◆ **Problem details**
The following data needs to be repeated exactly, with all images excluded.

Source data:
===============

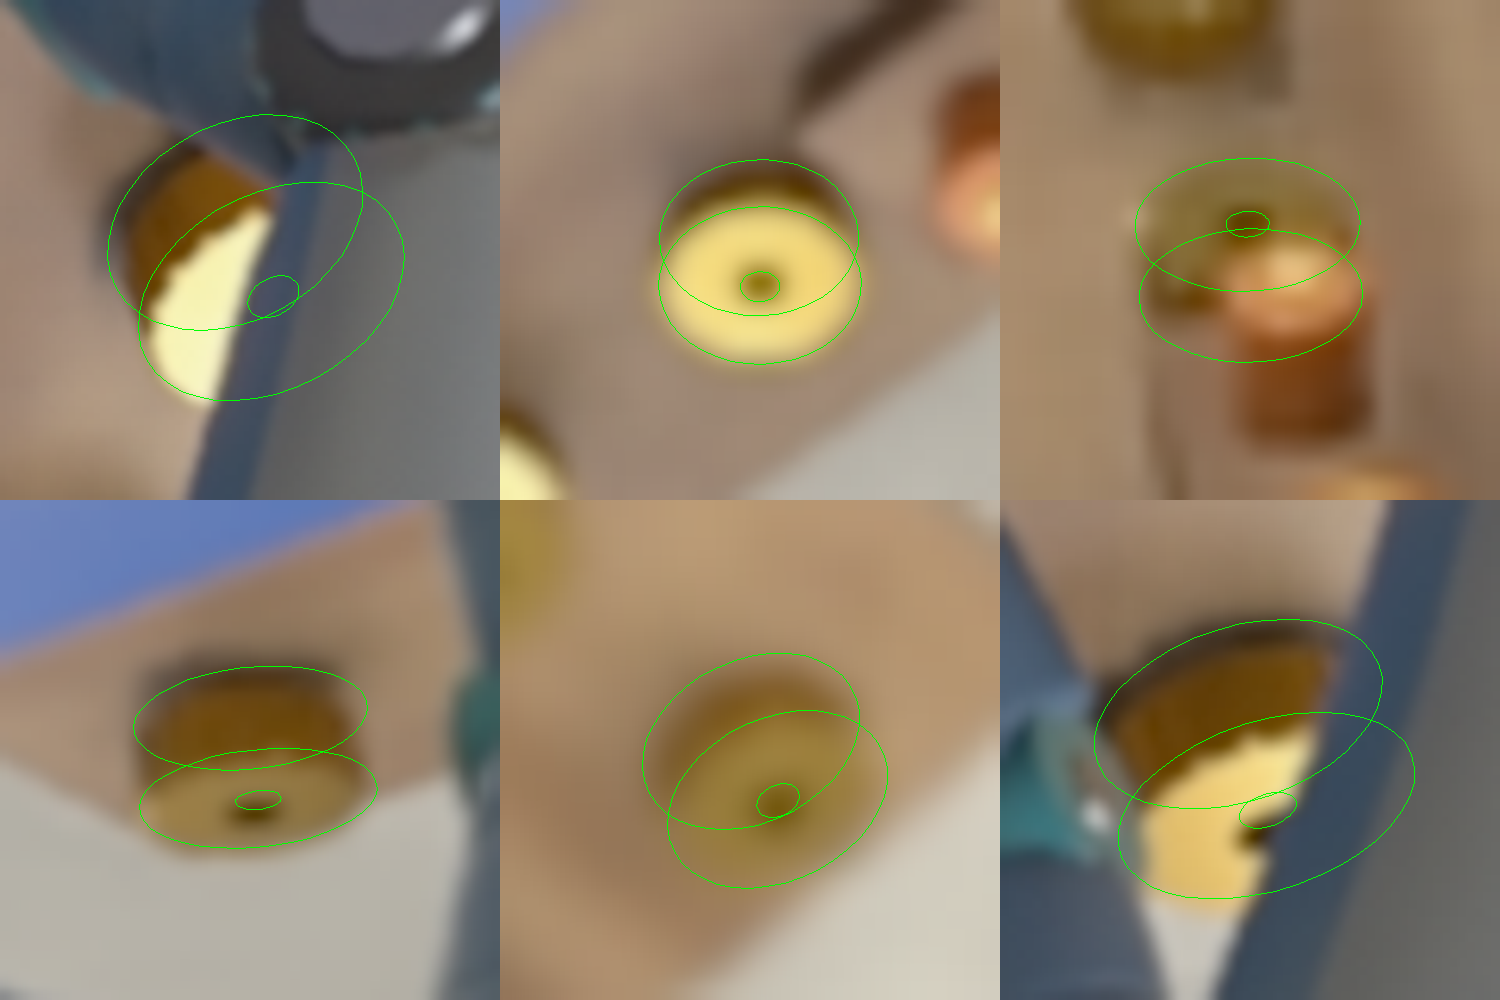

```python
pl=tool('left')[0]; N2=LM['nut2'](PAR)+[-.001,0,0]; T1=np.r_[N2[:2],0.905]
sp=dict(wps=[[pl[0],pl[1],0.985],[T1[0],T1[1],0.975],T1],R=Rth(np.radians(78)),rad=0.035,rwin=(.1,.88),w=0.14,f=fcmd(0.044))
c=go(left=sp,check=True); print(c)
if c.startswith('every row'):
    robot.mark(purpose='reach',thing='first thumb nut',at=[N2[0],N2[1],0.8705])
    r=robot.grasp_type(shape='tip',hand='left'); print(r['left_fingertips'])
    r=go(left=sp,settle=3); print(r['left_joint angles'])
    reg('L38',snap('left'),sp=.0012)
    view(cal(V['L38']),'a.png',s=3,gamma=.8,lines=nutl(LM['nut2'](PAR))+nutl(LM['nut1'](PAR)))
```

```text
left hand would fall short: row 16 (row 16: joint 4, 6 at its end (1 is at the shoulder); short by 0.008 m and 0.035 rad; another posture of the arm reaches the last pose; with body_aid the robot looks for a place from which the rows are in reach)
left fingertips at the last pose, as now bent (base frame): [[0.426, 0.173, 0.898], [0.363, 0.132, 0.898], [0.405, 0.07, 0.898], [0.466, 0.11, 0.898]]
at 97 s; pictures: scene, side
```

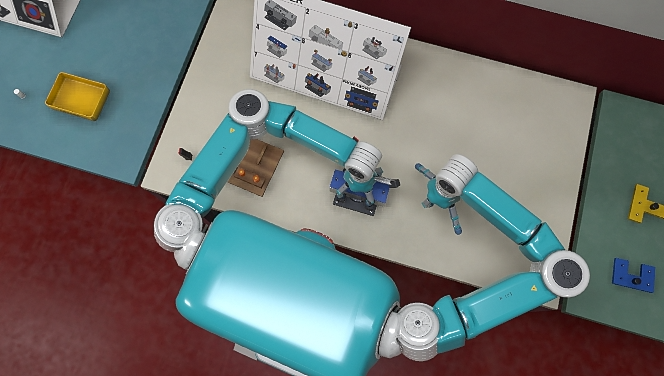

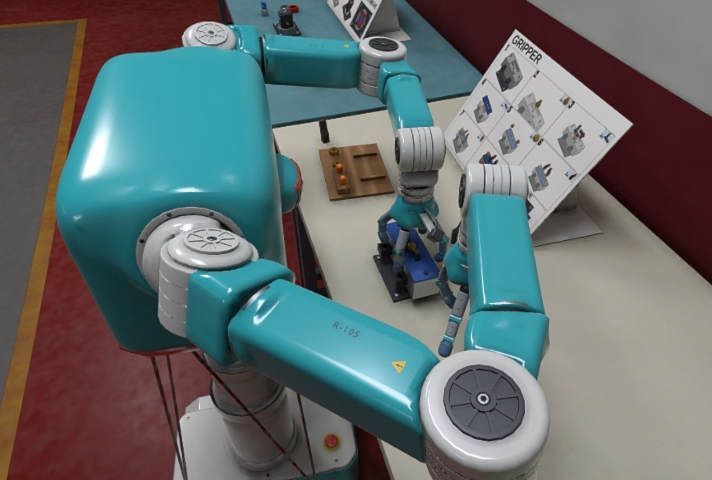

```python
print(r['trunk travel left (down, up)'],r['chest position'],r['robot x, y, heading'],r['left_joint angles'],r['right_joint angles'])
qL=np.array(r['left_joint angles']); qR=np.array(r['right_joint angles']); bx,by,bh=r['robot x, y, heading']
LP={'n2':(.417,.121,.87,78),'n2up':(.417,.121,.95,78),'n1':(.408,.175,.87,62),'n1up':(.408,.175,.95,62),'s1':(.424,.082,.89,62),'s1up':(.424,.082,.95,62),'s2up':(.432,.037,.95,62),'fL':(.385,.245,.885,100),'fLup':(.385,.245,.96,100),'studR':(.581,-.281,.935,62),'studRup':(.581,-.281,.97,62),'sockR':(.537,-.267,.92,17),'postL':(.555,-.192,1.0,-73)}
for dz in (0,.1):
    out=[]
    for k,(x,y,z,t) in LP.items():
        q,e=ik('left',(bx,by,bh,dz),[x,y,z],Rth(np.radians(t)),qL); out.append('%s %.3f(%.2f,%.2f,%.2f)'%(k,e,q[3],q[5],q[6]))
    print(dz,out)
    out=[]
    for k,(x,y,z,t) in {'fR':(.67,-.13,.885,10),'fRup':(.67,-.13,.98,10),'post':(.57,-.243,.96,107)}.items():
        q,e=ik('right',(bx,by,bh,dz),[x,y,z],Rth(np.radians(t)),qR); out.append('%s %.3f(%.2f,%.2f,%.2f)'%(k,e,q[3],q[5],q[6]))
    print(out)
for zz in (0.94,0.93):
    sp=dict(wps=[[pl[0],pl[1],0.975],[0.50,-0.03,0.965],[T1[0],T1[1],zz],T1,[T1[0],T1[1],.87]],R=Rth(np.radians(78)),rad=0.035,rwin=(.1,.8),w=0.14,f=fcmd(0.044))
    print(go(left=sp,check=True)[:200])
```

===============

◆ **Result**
```python
pl=tool('left')[0]; N2=LM['nut2'](PAR)+[-.001,0,0]; T1=np.r_[N2[:2],0.905]
sp=dict(wps=[[pl[0],pl[1],0.985],[T1[0],T1[1],0.975],T1],R=Rth(np.radians(78)),rad=0.035,rwin=(.1,.88),w=0.14,f=fcmd(0.044))
c=go(left=sp,check=True); print(c)
if c.startswith('every row'):
    robot.mark(purpose='reach',thing='first thumb nut',at=[N2[0],N2[1],0.8705])
    r=robot.grasp_type(shape='tip',hand='left'); print(r['left_fingertips'])
    r=go(left=sp,settle=3); print(r['left_joint angles'])
    reg('L38',snap('left'),sp=.0012)
    view(cal(V['L38']),'a.png',s=3,gamma=.8,lines=nutl(LM['nut2'](PAR))+nutl(LM['nut1'](PAR)))
```

```text
left hand would fall short: row 16 (row 16: joint 4, 6 at its end (1 is at the shoulder); short by 0.008 m and 0.035 rad; another posture of the arm reaches the last pose; with body_aid the robot looks for a place from which the rows are in reach)
left fingertips at the last pose, as now bent (base frame): [[0.426, 0.173, 0.898], [0.363, 0.132, 0.898], [0.405, 0.07, 0.898], [0.466, 0.11, 0.898]]
at 97 s; pictures: scene, side
```



```python
print(r['trunk travel left (down, up)'],r['chest position'],r['robot x, y, heading'],r['left_joint angles'],r['right_joint angles'])
qL=np.array(r['left_joint angles']); qR=np.array(r['right_joint angles']); bx,by,bh=r['robot x, y, heading']
LP={'n2':(.417,.121,.87,78),'n2up':(.417,.121,.95,78),'n1':(.408,.175,.87,62),'n1up':(.408,.175,.95,62),'s1':(.424,.082,.89,62),'s1up':(.424,.082,.95,62),'s2up':(.432,.037,.95,62),'fL':(.385,.245,.885,100),'fLup':(.385,.245,.96,100),'studR':(.581,-.281,.935,62),'studRup':(.581,-.281,.97,62),'sockR':(.537,-.267,.92,17),'postL':(.555,-.192,1.0,-73)}
for dz in (0,.1):
    out=[]
    for k,(x,y,z,t) in LP.items():
        q,e=ik('left',(bx,by,bh,dz),[x,y,z],Rth(np.radians(t)),qL); out.append('%s %.3f(%.2f,%.2f,%.2f)'%(k,e,q[3],q[5],q[6]))
    print(dz,out)
    out=[]
    for k,(x,y,z,t) in {'fR':(.67,-.13,.885,10),'fRup':(.67,-.13,.98,10),'post':(.57,-.243,.96,107)}.items():
        q,e=ik('right',(bx,by,bh,dz),[x,y,z],Rth(np.radians(t)),qR); out.append('%s %.3f(%.2f,%.2f,%.2f)'%(k,e,q[3],q[5],q[6]))
    print(out)
for zz in (0.94,0.93):
    sp=dict(wps=[[pl[0],pl[1],0.975],[0.50,-0.03,0.965],[T1[0],T1[1],zz],T1,[T1[0],T1[1],.87]],R=Rth(np.radians(78)),rad=0.035,rwin=(.1,.8),w=0.14,f=fcmd(0.044))
    print(go(left=sp,check=True)[:200])
```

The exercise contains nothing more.